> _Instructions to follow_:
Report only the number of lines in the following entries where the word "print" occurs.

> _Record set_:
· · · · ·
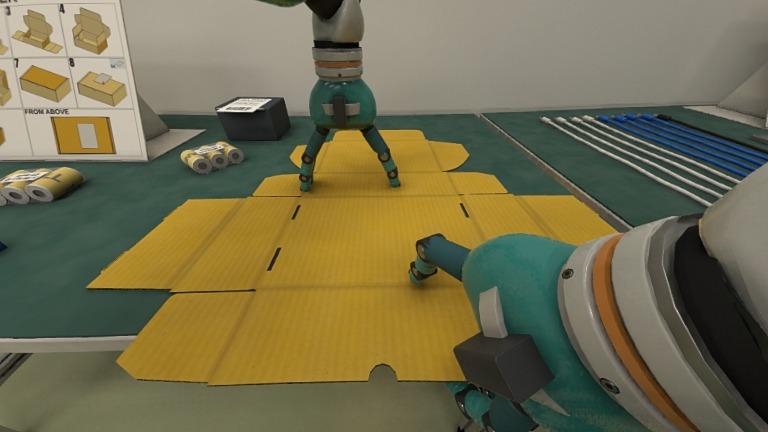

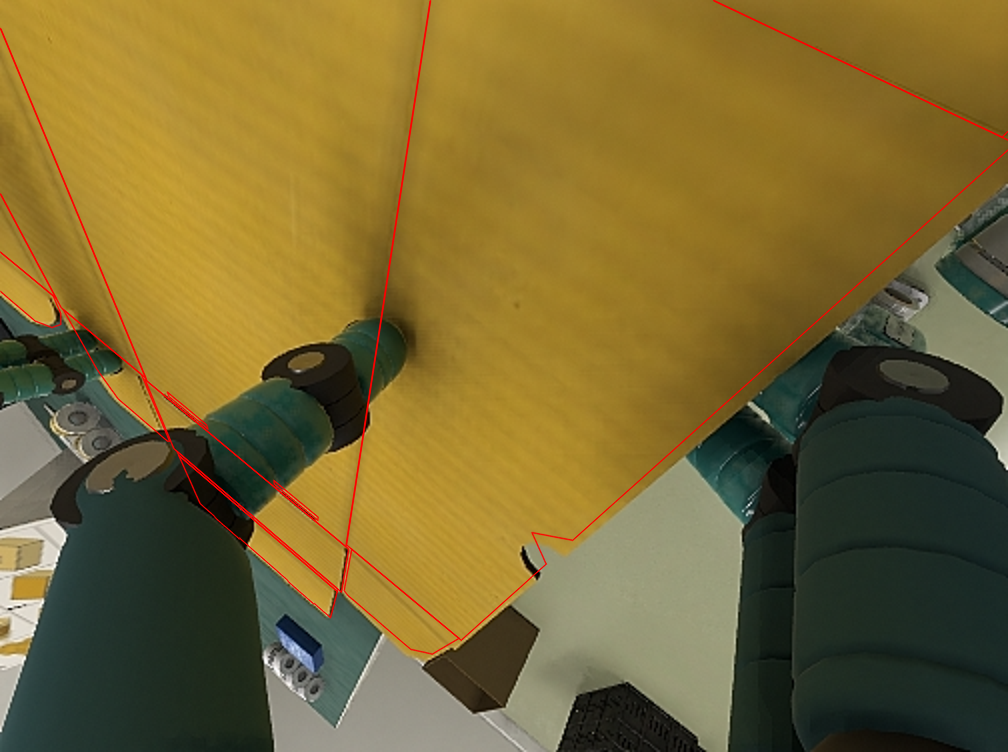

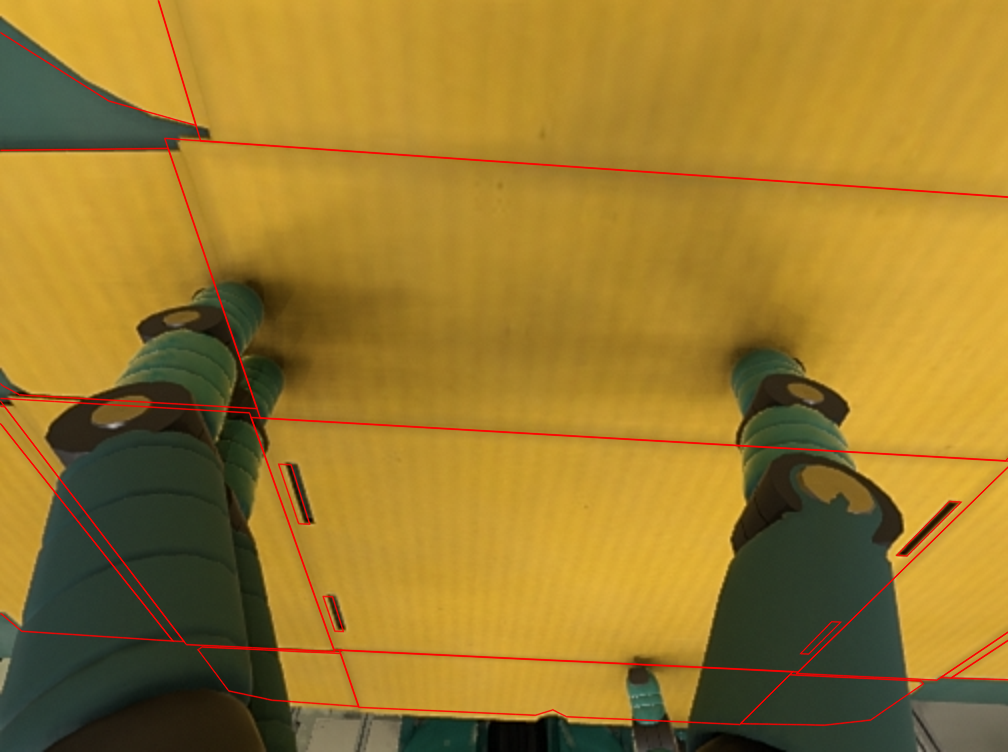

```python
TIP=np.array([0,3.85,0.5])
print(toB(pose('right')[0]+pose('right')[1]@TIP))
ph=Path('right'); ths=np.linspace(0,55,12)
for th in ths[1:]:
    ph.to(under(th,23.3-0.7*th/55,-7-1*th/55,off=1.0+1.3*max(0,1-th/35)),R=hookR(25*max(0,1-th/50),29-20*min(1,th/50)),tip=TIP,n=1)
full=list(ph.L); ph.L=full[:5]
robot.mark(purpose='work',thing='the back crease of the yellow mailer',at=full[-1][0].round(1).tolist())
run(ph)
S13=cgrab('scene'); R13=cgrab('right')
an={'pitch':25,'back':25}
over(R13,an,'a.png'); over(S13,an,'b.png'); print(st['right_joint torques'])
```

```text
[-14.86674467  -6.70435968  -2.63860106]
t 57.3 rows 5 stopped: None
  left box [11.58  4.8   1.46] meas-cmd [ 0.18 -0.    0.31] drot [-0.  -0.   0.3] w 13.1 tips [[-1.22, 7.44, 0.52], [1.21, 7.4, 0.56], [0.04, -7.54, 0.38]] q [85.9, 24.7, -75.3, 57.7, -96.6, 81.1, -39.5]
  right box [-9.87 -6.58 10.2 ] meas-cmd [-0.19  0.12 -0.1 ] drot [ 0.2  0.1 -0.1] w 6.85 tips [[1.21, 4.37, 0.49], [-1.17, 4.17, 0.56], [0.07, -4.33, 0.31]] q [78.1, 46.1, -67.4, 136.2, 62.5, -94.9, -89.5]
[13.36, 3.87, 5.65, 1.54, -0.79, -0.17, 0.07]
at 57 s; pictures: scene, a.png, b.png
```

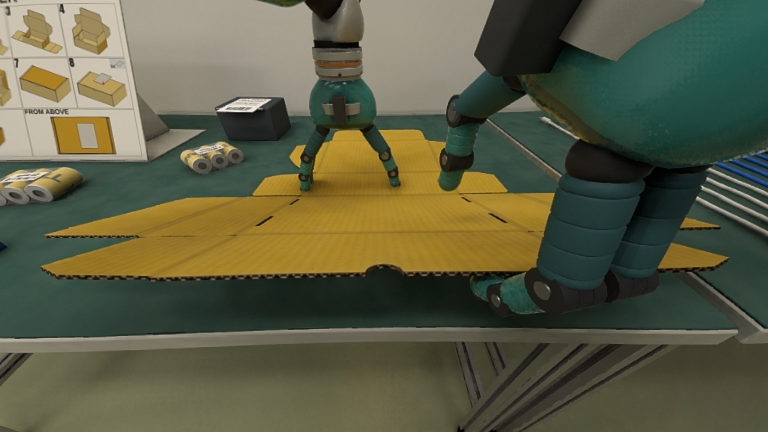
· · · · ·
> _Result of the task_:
2